Model of the variation in observed values of ΔC_p^ITC as the center of a 30° experimental window moves across temperature. The model is based on single strand melting data for the component strands of duplex D-I in 10 mM NaHEPES, pH 7.5, and 1.0 M added NaCl. Dashed lines show the pronounced contribution of single strand melting to the observed ΔC_p within the temperature range usually targeted for structure prediction, 25–37 °C.

FIGURE 9

Results of global fitting analysis of a hypothetical increase in ΔC_p at higher temperatures, shown for duplex D-V in 10 mM NaHEPES, pH 7.5, and 1.0 M added NaCl. High-temperature ΔHs measured by optical melting and DSC cannot be accounted for by contributions from single strand melting. Some other, undefined factor(s) must contribute to the temperature dependence of ΔH (i.e., the observed ΔC_p). (A) To model the effects of such an undefined contributor to ΔC_p^obs, nonlinear least-squares minimization was used to optimize a sigmoidal increase with temperature in ΔC_p (triangles). The sigmoidal increase was added to the observed ΔC_p arising from single strand melting (circles), yielding ΔC_p^obs(T) (solid line). (B) To observe the effects of the modeled ΔC_p on the temperature dependence of ΔH, ΔC_p^obs(T) was integrated to obtain the corresponding profile of observed ΔH(T) (dotted line). Within this framework, we used global fitting to optimize the sigmoidal transition (panel A, triangles) for amplitude, width, and midpoint, constraining for the best fit with four parameters: ΔC_p^DSC (panel A, square), ΔH^DSC (panel B, square), ΔH^UV (panel B, diamond), and all ΔH^ITC points (panel B, circles).
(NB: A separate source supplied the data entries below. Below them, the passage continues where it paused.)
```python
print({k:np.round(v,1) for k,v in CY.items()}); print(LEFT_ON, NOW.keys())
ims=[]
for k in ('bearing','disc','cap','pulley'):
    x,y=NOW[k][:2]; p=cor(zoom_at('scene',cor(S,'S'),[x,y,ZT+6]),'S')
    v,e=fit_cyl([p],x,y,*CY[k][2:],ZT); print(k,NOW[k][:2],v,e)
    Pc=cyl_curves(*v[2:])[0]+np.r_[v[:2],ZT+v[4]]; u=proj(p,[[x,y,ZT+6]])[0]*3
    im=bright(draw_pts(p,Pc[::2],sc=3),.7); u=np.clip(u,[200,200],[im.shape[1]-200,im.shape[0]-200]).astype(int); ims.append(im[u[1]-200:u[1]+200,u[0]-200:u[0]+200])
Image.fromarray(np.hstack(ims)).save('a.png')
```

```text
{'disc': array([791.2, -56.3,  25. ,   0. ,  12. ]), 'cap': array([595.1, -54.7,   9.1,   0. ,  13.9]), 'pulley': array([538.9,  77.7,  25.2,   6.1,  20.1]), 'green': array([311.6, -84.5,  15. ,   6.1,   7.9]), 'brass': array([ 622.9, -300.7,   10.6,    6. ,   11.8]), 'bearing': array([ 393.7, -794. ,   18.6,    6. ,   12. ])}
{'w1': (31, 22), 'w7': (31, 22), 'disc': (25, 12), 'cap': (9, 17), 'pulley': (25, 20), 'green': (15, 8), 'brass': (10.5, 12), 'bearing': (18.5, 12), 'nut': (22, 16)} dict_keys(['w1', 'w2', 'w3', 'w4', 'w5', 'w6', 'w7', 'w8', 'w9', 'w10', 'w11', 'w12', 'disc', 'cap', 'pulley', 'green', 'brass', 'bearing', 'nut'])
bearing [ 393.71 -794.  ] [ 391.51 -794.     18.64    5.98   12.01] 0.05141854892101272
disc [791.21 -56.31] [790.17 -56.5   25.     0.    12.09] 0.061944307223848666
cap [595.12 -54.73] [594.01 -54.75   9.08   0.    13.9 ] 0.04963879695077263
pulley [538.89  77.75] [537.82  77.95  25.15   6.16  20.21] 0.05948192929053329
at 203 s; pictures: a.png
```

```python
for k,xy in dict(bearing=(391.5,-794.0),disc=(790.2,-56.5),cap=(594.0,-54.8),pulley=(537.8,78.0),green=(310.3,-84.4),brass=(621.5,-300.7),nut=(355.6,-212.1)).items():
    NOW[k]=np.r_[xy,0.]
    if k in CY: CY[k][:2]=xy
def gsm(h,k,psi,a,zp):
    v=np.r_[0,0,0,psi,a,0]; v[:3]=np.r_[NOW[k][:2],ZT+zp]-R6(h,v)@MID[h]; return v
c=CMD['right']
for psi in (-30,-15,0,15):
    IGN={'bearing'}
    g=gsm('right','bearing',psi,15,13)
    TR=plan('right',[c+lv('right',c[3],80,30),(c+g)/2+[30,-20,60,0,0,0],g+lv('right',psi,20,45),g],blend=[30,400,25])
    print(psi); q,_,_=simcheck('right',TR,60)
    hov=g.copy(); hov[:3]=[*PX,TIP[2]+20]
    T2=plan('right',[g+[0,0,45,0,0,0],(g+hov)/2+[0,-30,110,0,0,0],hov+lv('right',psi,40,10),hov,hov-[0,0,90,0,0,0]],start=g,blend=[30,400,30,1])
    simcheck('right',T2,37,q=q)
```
Although the model is certainly an oversimplification, clearly a high-temperature contribution to ΔC_p must exist in order to explain ΔC_p^DSC and to reconcile the disparity between observed ΔH^DSC/ΔH^UV values and the much smaller high-temperature ΔHs attributable to coupled single strand melting (panel B, solid/dashed line).